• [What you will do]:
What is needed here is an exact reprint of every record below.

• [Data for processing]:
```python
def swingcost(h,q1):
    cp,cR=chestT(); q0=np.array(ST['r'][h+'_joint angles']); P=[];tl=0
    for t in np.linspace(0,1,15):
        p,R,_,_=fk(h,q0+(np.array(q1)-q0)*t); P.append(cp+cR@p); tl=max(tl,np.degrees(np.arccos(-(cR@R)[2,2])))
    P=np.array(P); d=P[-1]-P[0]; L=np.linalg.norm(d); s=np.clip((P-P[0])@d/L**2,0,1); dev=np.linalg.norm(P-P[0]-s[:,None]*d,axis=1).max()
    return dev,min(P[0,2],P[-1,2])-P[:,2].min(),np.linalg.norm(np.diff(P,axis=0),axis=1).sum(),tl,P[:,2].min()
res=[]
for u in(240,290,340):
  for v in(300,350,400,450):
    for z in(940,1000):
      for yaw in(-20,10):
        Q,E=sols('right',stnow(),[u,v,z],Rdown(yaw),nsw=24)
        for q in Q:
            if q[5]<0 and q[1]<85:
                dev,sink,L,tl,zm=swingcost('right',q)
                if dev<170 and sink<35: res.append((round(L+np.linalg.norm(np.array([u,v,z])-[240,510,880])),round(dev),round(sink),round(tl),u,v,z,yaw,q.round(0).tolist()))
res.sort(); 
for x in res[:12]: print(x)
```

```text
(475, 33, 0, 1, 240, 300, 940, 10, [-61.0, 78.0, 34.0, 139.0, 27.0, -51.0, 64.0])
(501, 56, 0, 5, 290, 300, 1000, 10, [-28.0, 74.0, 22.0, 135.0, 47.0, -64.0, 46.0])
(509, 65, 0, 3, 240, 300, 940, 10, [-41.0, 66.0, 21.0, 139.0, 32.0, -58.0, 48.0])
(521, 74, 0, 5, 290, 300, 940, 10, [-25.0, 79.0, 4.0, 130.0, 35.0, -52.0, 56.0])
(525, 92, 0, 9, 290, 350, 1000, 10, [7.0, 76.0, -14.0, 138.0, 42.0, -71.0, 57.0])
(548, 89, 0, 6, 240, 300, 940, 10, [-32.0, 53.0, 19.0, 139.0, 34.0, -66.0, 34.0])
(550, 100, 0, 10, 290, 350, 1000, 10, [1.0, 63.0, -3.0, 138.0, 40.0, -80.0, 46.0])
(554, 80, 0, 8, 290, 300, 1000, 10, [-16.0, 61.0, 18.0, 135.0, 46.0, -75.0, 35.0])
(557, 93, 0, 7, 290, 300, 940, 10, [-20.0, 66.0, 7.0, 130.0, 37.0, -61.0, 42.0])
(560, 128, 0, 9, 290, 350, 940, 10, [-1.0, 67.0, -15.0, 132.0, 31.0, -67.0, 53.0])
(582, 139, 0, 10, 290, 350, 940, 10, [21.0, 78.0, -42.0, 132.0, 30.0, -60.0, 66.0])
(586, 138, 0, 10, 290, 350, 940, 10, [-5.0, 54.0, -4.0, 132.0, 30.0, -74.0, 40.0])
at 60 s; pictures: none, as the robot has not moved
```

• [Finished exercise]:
```python
def swingcost(h,q1):
    cp,cR=chestT(); q0=np.array(ST['r'][h+'_joint angles']); P=[];tl=0
    for t in np.linspace(0,1,15):
        p,R,_,_=fk(h,q0+(np.array(q1)-q0)*t); P.append(cp+cR@p); tl=max(tl,np.degrees(np.arccos(-(cR@R)[2,2])))
    P=np.array(P); d=P[-1]-P[0]; L=np.linalg.norm(d); s=np.clip((P-P[0])@d/L**2,0,1); dev=np.linalg.norm(P-P[0]-s[:,None]*d,axis=1).max()
    return dev,min(P[0,2],P[-1,2])-P[:,2].min(),np.linalg.norm(np.diff(P,axis=0),axis=1).sum(),tl,P[:,2].min()
res=[]
for u in(240,290,340):
  for v in(300,350,400,450):
    for z in(940,1000):
      for yaw in(-20,10):
        Q,E=sols('right',stnow(),[u,v,z],Rdown(yaw),nsw=24)
        for q in Q:
            if q[5]<0 and q[1]<85:
                dev,sink,L,tl,zm=swingcost('right',q)
                if dev<170 and sink<35: res.append((round(L+np.linalg.norm(np.array([u,v,z])-[240,510,880])),round(dev),round(sink),round(tl),u,v,z,yaw,q.round(0).tolist()))
res.sort(); 
for x in res[:12]: print(x)
```

```text
(475, 33, 0, 1, 240, 300, 940, 10, [-61.0, 78.0, 34.0, 139.0, 27.0, -51.0, 64.0])
(501, 56, 0, 5, 290, 300, 1000, 10, [-28.0, 74.0, 22.0, 135.0, 47.0, -64.0, 46.0])
(509, 65, 0, 3, 240, 300, 940, 10, [-41.0, 66.0, 21.0, 139.0, 32.0, -58.0, 48.0])
(521, 74, 0, 5, 290, 300, 940, 10, [-25.0, 79.0, 4.0, 130.0, 35.0, -52.0, 56.0])
(525, 92, 0, 9, 290, 350, 1000, 10, [7.0, 76.0, -14.0, 138.0, 42.0, -71.0, 57.0])
(548, 89, 0, 6, 240, 300, 940, 10, [-32.0, 53.0, 19.0, 139.0, 34.0, -66.0, 34.0])
(550, 100, 0, 10, 290, 350, 1000, 10, [1.0, 63.0, -3.0, 138.0, 40.0, -80.0, 46.0])
(554, 80, 0, 8, 290, 300, 1000, 10, [-16.0, 61.0, 18.0, 135.0, 46.0, -75.0, 35.0])
(557, 93, 0, 7, 290, 300, 940, 10, [-20.0, 66.0, 7.0, 130.0, 37.0, -61.0, 42.0])
(560, 128, 0, 9, 290, 350, 940, 10, [-1.0, 67.0, -15.0, 132.0, 31.0, -67.0, 53.0])
(582, 139, 0, 10, 290, 350, 940, 10, [21.0, 78.0, -42.0, 132.0, 30.0, -60.0, 66.0])
(586, 138, 0, 10, 290, 350, 940, 10, [-5.0, 54.0, -4.0, 132.0, 30.0, -74.0, 40.0])
at 60 s; pictures: none, as the robot has not moved
```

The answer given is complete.